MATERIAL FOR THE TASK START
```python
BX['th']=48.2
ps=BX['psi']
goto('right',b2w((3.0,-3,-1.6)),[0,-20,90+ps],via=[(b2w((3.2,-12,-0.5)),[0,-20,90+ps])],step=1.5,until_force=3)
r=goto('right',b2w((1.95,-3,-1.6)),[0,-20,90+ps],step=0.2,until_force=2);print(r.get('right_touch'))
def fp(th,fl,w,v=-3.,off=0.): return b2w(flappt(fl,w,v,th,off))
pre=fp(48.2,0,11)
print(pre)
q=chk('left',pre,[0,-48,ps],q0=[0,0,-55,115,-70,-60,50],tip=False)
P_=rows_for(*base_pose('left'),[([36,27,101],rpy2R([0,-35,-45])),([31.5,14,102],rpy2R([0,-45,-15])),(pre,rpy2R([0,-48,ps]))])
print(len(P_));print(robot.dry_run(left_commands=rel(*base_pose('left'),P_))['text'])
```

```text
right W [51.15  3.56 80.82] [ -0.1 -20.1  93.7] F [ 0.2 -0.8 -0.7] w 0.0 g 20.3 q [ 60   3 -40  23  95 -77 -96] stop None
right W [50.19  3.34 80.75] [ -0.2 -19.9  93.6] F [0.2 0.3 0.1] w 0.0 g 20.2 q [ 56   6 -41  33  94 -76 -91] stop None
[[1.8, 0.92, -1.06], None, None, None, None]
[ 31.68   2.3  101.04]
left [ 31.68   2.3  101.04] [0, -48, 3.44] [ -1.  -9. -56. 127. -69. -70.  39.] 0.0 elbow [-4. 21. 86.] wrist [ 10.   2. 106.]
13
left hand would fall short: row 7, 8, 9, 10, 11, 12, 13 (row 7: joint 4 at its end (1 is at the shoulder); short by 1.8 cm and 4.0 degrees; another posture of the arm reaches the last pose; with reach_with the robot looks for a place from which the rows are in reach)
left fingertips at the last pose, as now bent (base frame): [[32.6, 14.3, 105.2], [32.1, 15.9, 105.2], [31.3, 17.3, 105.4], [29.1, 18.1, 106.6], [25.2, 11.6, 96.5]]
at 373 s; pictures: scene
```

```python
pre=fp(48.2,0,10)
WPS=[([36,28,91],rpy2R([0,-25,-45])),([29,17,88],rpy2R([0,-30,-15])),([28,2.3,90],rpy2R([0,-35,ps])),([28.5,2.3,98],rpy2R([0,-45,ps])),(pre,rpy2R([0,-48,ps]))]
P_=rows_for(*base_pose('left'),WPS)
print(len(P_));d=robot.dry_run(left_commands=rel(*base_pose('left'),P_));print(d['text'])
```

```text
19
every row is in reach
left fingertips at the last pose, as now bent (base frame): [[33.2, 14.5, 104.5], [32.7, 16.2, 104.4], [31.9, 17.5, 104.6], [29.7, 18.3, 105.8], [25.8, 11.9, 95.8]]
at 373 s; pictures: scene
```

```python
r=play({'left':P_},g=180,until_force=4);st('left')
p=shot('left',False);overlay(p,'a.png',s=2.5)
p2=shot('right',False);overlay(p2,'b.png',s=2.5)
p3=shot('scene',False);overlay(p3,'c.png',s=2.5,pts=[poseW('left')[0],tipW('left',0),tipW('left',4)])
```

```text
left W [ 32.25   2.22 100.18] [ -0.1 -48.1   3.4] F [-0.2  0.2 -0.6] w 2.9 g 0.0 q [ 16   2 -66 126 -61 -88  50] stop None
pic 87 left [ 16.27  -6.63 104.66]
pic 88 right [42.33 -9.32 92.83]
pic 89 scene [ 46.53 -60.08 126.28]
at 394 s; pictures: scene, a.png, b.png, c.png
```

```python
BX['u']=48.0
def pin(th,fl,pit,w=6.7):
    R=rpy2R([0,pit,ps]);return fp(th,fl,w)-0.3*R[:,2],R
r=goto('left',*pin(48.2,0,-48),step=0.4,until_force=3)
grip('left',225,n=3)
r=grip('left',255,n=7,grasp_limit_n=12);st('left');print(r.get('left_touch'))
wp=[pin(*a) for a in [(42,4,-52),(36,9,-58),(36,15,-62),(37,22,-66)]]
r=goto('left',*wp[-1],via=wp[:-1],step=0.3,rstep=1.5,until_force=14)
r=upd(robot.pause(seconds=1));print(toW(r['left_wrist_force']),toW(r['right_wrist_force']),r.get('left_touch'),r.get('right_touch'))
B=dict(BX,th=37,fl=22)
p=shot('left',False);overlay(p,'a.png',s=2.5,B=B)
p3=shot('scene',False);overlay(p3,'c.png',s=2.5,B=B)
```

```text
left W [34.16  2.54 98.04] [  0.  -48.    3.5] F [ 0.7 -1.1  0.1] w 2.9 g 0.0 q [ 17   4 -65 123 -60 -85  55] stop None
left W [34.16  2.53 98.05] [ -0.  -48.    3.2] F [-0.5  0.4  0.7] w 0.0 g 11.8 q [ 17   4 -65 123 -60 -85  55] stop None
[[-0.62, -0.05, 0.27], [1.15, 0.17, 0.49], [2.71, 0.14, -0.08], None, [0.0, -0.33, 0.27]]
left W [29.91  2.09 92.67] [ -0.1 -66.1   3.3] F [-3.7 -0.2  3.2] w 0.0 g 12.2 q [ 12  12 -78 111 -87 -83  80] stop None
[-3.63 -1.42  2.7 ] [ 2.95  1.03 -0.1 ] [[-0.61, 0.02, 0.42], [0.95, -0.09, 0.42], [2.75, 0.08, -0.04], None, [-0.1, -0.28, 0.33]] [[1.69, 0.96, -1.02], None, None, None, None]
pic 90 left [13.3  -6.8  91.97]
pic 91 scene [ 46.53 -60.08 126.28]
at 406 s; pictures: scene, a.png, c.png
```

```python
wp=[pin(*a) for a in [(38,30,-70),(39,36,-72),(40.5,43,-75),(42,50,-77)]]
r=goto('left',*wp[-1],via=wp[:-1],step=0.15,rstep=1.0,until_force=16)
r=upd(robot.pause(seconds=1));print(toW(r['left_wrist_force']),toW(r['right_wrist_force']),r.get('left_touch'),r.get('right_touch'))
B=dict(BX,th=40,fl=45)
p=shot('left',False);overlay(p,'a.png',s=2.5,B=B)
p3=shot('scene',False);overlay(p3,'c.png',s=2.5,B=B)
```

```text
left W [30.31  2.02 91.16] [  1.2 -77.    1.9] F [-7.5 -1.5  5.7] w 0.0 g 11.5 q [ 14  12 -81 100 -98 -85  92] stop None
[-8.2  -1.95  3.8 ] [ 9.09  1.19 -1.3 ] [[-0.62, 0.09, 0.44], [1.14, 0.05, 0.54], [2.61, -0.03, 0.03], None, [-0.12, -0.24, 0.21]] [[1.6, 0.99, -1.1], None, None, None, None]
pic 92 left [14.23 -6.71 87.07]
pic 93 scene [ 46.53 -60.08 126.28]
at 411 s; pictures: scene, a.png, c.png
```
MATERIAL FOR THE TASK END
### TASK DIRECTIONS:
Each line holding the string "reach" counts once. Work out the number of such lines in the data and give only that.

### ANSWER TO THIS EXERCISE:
2